Iowa farmers, rural residents and others who use propane should consider taking steps to ensure adequate supply this fall and winter. Getting your grain storage space lined up is also something to start thinking about and working on. Some grain industry market analysts are projecting, with a big crop currently in the making, the U.S. could be short by over 800 million bushels in terms of adequate grain storage space this fall.
"Last fall and winter the price of propane jumped sharply to more than $5 per gallon in some locations as a number of events severely tested the capacity of the current propane delivery system and infrastructure," reminds Bill Northey, Iowa Secretary of Agriculture. "Such a dramatic price increase seems unlikely this year, but it is important for propane users to be prepared." The Iowa Department of Agriculture several days ago issued a press release offering the following suggestions.
Consider taking steps to ensure an adequate supply
Actions that farmers and other propane users can take now in order to prepare for this fall and winter include:
* Making sure propane supplies for grain drying, livestock facilities, homes and machine sheds are full going into the fall season.

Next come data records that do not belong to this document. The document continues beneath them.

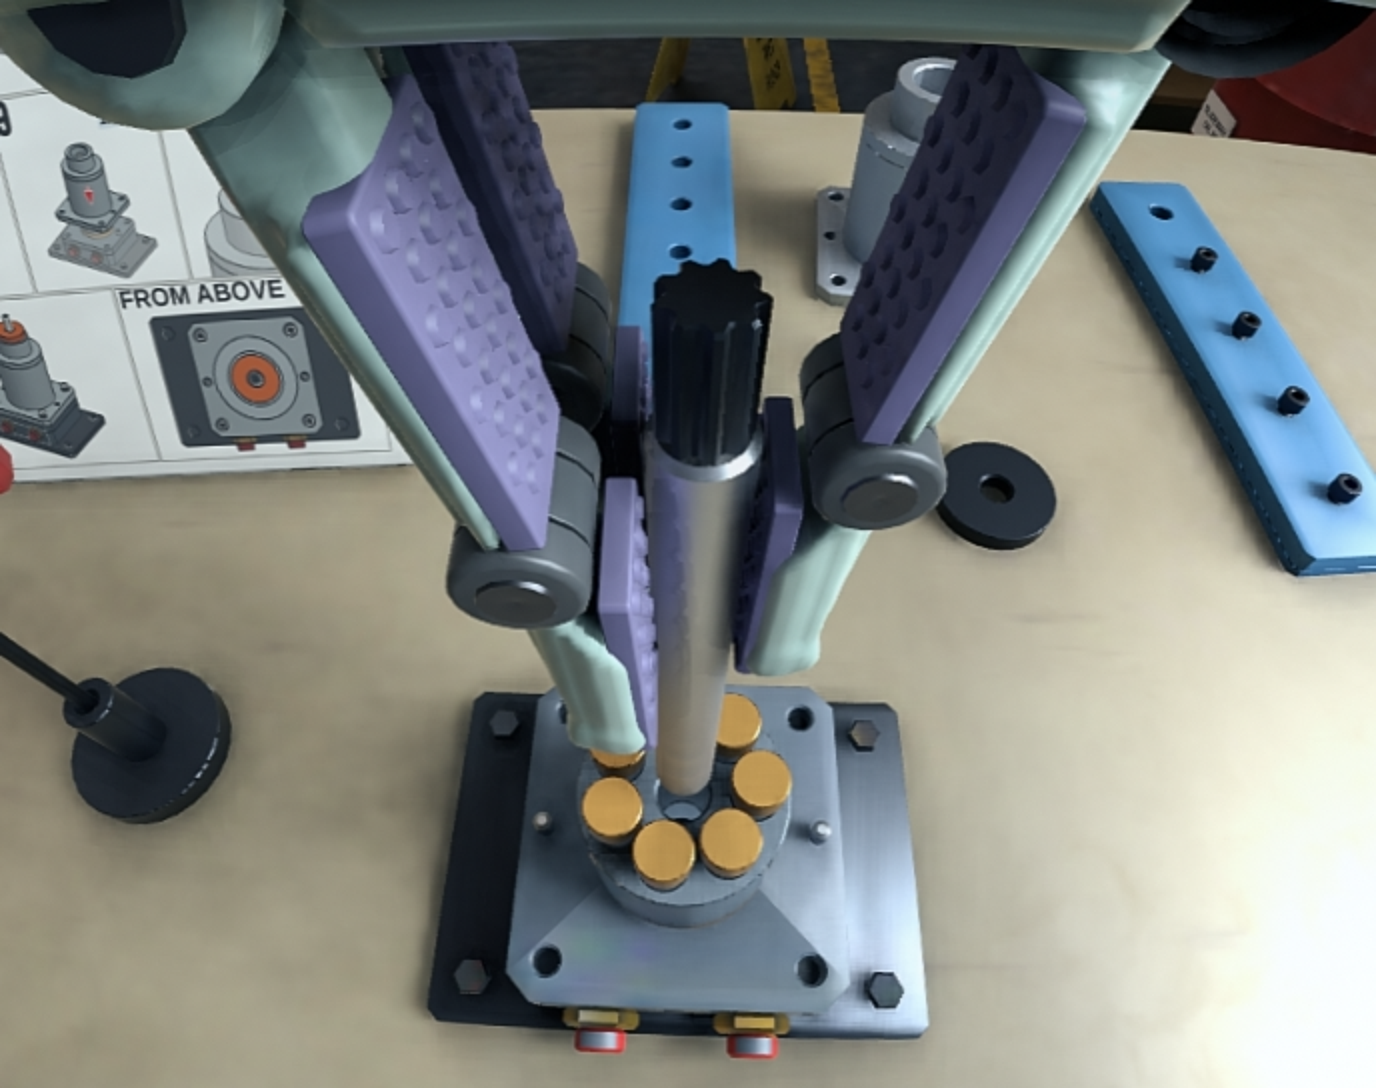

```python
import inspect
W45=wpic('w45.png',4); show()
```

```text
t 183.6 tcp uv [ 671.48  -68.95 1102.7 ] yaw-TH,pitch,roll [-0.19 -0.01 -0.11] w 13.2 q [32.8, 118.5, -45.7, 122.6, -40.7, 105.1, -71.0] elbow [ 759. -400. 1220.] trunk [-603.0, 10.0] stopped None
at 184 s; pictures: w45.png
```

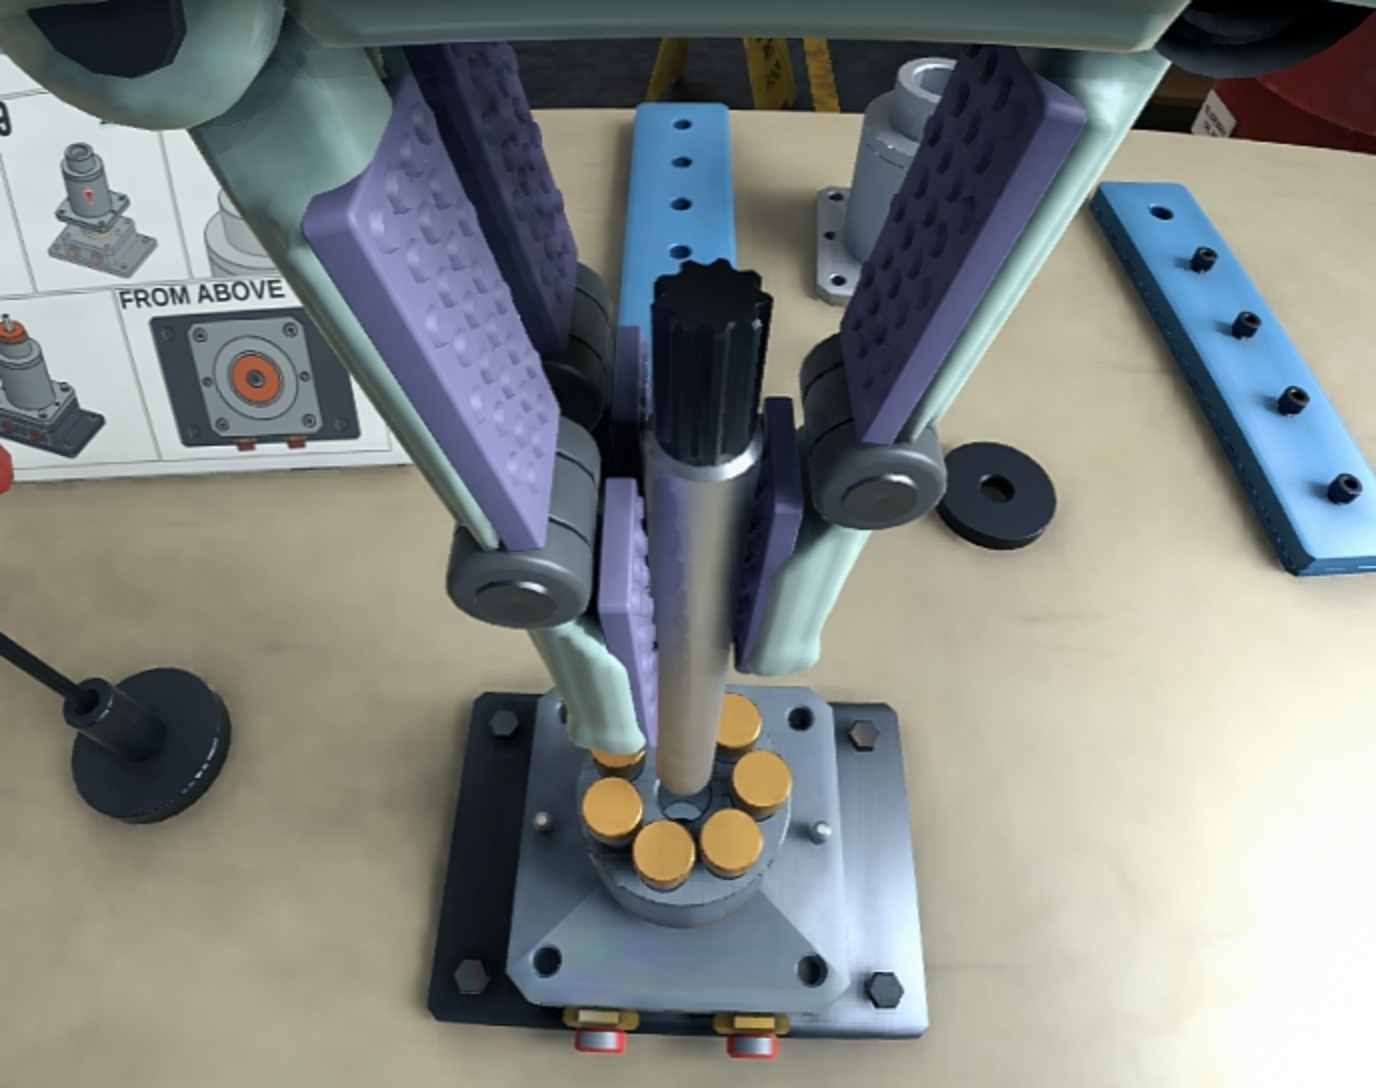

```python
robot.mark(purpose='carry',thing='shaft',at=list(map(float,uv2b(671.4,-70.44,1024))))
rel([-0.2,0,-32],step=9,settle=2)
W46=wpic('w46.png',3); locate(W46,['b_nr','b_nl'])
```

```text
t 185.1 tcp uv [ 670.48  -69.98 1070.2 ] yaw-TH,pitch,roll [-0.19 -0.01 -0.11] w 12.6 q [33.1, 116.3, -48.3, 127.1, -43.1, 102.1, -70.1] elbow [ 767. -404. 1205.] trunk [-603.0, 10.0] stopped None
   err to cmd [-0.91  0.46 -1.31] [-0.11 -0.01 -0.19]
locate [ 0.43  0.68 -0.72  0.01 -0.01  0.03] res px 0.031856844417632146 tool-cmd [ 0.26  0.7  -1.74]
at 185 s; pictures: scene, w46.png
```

* Take advantage of early buy/booking programs.
* Consider expanding on-site capacity at facilities and homes.
* Communicate early and regularly with propane suppliers.
Crop projections continue to suggest a record corn and soybean harvest in Iowa and the nation. With a large crop in Iowa and neighboring states, the demand for propane use for grain drying could be significant again this year. Fortunately, crop maturity is significantly ahead of last year and slightly ahead of the five-year average, which could limit some of the need for propane.

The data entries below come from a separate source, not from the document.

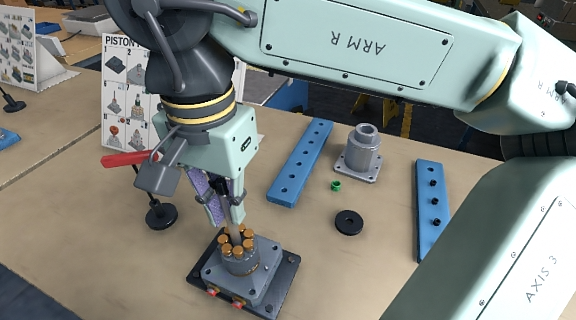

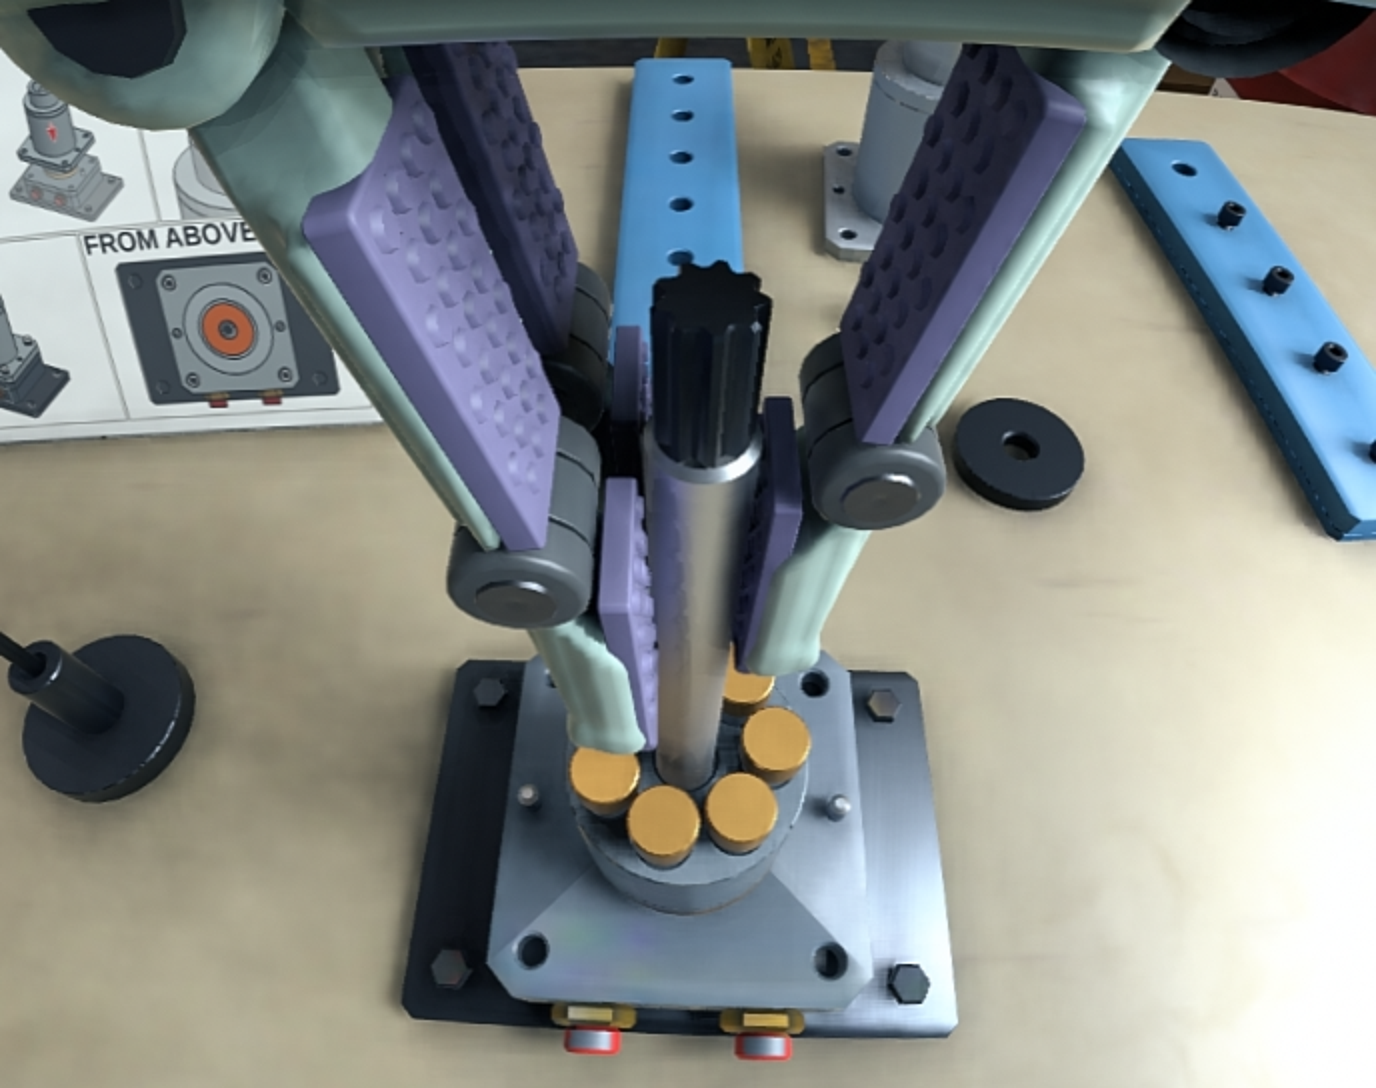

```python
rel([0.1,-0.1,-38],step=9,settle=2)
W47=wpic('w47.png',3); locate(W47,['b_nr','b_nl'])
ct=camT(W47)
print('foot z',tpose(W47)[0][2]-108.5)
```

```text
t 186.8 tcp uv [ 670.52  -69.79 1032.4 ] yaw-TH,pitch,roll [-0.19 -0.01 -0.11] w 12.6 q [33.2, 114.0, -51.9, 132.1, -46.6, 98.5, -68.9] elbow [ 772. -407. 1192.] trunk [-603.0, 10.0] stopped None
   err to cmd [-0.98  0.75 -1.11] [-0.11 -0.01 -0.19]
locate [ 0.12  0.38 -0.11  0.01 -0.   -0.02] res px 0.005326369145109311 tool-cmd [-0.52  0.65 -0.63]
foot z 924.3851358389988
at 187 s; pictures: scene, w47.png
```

Transportation changes also could impact supplies
In addition, there are some significant changes within the energy sector, and specifically affecting propane, that will continue to impact supplies in Iowa:
* On July 1, 2014, Kinder Morgan Partners MLP, reversed the Cochin Pipeline that once delivered Canadian propane to Iowa. This pipeline provided approximately 13% of Iowa's annual use and 38% of Minnesota's annual use.
* While the USA is now producing record amounts of natural gas liquids, or NGL's, energy companies are also exporting record amounts of propane from the Gulf of Mexico region.
* Increased rail movement of propane is challenging due to limited capacity and already high demand from other sectors.
Northey has also reached out to a number of Iowa ag organizations and the Iowa Propane Gas Association to encourage them to work with their members and partners to continue to prepare to meet propane demands this fall and winter.